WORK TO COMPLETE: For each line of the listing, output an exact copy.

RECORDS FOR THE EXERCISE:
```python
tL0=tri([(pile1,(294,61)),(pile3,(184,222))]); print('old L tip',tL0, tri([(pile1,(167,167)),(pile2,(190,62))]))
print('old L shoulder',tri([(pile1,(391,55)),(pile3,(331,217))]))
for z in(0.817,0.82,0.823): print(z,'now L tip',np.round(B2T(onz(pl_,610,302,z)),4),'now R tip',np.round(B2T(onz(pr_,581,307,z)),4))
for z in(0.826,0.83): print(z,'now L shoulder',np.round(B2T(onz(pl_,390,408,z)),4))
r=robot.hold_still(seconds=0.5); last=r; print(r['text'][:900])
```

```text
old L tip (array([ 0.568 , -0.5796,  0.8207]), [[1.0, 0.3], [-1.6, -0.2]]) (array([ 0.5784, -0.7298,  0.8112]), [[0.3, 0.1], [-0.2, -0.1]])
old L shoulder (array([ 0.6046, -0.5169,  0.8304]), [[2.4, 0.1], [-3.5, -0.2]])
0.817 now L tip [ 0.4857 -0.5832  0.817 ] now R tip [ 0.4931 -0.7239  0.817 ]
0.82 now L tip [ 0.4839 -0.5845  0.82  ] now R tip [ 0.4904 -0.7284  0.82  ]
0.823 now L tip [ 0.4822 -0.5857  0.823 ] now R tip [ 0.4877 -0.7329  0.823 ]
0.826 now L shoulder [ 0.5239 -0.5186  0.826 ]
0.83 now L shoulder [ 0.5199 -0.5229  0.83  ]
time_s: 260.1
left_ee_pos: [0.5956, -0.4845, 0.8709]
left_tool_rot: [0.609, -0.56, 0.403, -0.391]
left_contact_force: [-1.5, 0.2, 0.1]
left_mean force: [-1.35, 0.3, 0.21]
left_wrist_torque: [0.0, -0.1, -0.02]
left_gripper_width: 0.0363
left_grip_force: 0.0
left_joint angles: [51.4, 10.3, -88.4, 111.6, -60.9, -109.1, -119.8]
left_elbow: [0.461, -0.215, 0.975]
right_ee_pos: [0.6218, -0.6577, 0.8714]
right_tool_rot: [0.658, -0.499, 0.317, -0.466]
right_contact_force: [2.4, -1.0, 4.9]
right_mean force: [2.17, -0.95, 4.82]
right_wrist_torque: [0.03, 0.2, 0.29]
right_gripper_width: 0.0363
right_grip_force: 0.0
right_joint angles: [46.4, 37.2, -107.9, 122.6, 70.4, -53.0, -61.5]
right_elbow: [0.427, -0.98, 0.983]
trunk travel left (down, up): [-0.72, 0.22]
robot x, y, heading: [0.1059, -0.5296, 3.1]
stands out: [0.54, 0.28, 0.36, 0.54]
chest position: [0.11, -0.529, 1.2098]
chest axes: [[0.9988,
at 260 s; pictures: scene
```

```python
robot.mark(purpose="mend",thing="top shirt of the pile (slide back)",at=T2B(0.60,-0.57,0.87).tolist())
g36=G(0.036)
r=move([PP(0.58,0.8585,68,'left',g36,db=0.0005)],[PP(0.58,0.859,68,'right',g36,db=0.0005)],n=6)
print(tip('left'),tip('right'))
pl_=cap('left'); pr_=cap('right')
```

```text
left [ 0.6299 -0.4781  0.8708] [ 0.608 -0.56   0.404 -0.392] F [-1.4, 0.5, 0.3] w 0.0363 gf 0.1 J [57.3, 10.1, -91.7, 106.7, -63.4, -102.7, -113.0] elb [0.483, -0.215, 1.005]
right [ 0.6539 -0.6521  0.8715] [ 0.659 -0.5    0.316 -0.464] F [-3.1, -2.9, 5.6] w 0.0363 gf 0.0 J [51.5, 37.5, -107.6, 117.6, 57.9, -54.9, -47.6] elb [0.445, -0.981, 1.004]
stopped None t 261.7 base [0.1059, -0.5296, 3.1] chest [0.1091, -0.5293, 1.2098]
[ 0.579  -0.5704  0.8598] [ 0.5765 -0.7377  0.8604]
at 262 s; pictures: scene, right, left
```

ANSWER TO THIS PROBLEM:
```python
tL0=tri([(pile1,(294,61)),(pile3,(184,222))]); print('old L tip',tL0, tri([(pile1,(167,167)),(pile2,(190,62))]))
print('old L shoulder',tri([(pile1,(391,55)),(pile3,(331,217))]))
for z in(0.817,0.82,0.823): print(z,'now L tip',np.round(B2T(onz(pl_,610,302,z)),4),'now R tip',np.round(B2T(onz(pr_,581,307,z)),4))
for z in(0.826,0.83): print(z,'now L shoulder',np.round(B2T(onz(pl_,390,408,z)),4))
r=robot.hold_still(seconds=0.5); last=r; print(r['text'][:900])
```

```text
old L tip (array([ 0.568 , -0.5796,  0.8207]), [[1.0, 0.3], [-1.6, -0.2]]) (array([ 0.5784, -0.7298,  0.8112]), [[0.3, 0.1], [-0.2, -0.1]])
old L shoulder (array([ 0.6046, -0.5169,  0.8304]), [[2.4, 0.1], [-3.5, -0.2]])
0.817 now L tip [ 0.4857 -0.5832  0.817 ] now R tip [ 0.4931 -0.7239  0.817 ]
0.82 now L tip [ 0.4839 -0.5845  0.82  ] now R tip [ 0.4904 -0.7284  0.82  ]
0.823 now L tip [ 0.4822 -0.5857  0.823 ] now R tip [ 0.4877 -0.7329  0.823 ]
0.826 now L shoulder [ 0.5239 -0.5186  0.826 ]
0.83 now L shoulder [ 0.5199 -0.5229  0.83  ]
time_s: 260.1
left_ee_pos: [0.5956, -0.4845, 0.8709]
left_tool_rot: [0.609, -0.56, 0.403, -0.391]
left_contact_force: [-1.5, 0.2, 0.1]
left_mean force: [-1.35, 0.3, 0.21]
left_wrist_torque: [0.0, -0.1, -0.02]
left_gripper_width: 0.0363
left_grip_force: 0.0
left_joint angles: [51.4, 10.3, -88.4, 111.6, -60.9, -109.1, -119.8]
left_elbow: [0.461, -0.215, 0.975]
right_ee_pos: [0.6218, -0.6577, 0.8714]
right_tool_rot: [0.658, -0.499, 0.317, -0.466]
right_contact_force: [2.4, -1.0, 4.9]
right_mean force: [2.17, -0.95, 4.82]
right_wrist_torque: [0.03, 0.2, 0.29]
right_gripper_width: 0.0363
right_grip_force: 0.0
right_joint angles: [46.4, 37.2, -107.9, 122.6, 70.4, -53.0, -61.5]
right_elbow: [0.427, -0.98, 0.983]
trunk travel left (down, up): [-0.72, 0.22]
robot x, y, heading: [0.1059, -0.5296, 3.1]
stands out: [0.54, 0.28, 0.36, 0.54]
chest position: [0.11, -0.529, 1.2098]
chest axes: [[0.9988,
at 260 s; pictures: scene
```

```python
robot.mark(purpose="mend",thing="top shirt of the pile (slide back)",at=T2B(0.60,-0.57,0.87).tolist())
g36=G(0.036)
r=move([PP(0.58,0.8585,68,'left',g36,db=0.0005)],[PP(0.58,0.859,68,'right',g36,db=0.0005)],n=6)
print(tip('left'),tip('right'))
pl_=cap('left'); pr_=cap('right')
```

```text
left [ 0.6299 -0.4781  0.8708] [ 0.608 -0.56   0.404 -0.392] F [-1.4, 0.5, 0.3] w 0.0363 gf 0.1 J [57.3, 10.1, -91.7, 106.7, -63.4, -102.7, -113.0] elb [0.483, -0.215, 1.005]
right [ 0.6539 -0.6521  0.8715] [ 0.659 -0.5    0.316 -0.464] F [-3.1, -2.9, 5.6] w 0.0363 gf 0.0 J [51.5, 37.5, -107.6, 117.6, 57.9, -54.9, -47.6] elb [0.445, -0.981, 1.004]
stopped None t 261.7 base [0.1059, -0.5296, 3.1] chest [0.1091, -0.5293, 1.2098]
[ 0.579  -0.5704  0.8598] [ 0.5765 -0.7377  0.8604]
at 262 s; pictures: scene, right, left
```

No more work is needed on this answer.